Complexity and cost of drug development are now beyond the knowledge and operational capacity of single organisations. Therefore, a tremendous deviation from the traditional path of drug discovery and new forms of multidisciplinary partnerships are needed. The European Organisation for Research and Treatment of Cancer (EORTC) proposes the use of collaborative molecular screening platforms (CMSPs) as a new approach to tackle this issue. In a paper published in the Nature Reviews Clinical Oncology, the EORTC researchers describe how CMSPs could help serve these needs.
Drug developers are confronted with major patent expiries, increased payer scrutiny, changing priorities, shifting business models, increased risk averseness, increased clinical trial costs, not to mention issues concerning research and development productivity. An accompanying EORTC news stresses the need for better ways to identify new candidate drugs and a new drug development pathway that is compatible with research aimed at understanding the biology of a cancer and simultaneously able to support the design and conduct of subsequent confirmatory trials.
Collaborative Molecular Screening Platforms
The EORTC researchers argue in their paper that new forms of partnership, as well as an integrated model of cancer research are needed.
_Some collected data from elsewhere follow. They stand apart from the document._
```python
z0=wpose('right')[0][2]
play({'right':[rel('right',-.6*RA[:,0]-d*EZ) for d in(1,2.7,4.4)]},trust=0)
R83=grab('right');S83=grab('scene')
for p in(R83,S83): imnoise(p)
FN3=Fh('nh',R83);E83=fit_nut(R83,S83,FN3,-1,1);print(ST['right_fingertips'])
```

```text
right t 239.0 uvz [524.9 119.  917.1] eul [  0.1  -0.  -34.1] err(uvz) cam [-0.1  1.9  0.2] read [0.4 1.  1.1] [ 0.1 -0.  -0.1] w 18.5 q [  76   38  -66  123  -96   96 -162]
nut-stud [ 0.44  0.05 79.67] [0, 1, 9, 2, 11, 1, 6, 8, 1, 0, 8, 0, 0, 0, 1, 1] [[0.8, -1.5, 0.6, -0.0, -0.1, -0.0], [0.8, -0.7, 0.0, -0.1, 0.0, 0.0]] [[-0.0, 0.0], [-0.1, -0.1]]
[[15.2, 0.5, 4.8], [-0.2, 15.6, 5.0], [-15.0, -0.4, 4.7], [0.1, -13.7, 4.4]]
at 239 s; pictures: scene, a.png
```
The CMSPs offer a high quality integrated infrastructure for efficient screening of patients with cancer for specific molecular alterations.
Such identified alterations will define target populations for early trials with novel targeted agents. In their article, EORTC researchers foresee that pharmaceutical industry partners would be in a position to propose candidate drugs for clinical trials which could be plugged into the platform. Patients fulfilling the inclusion criteria for one or more trials would be notified by their physician and given the option of participating.
According to Dr Denis Lacombe, EORTC Director and lead author of this paper, “instead of designing trials which must find patients for a particular drug, the question will become which drug should be given to a particular subset of patients with an identified molecular alteration.”
As information-sharing platforms, the SMSPs enable researchers to learn from failures. They accommodate the integration of information from continuous risk assessments and pave the way for an adaptive licensing strategy. Importantly, they enhance the expertise of the constituent partners by combining their efforts within a cost-sharing model and could very well lead to the achievement of personalised medicine.
This article; describing some of the challenges to advancing drug development and improving medical treatments and how these hurdles can be overcome, is very important, as current drug development procedures are far from optimal, as is exemplified by the late-stage failure of several drugs. The identification of new drugs urgently requires approaches based on a solid understanding of cancer biology, and that will support the design of robust confirmatory trials. The EORTC proposal has therefore arrived in a timely fashion.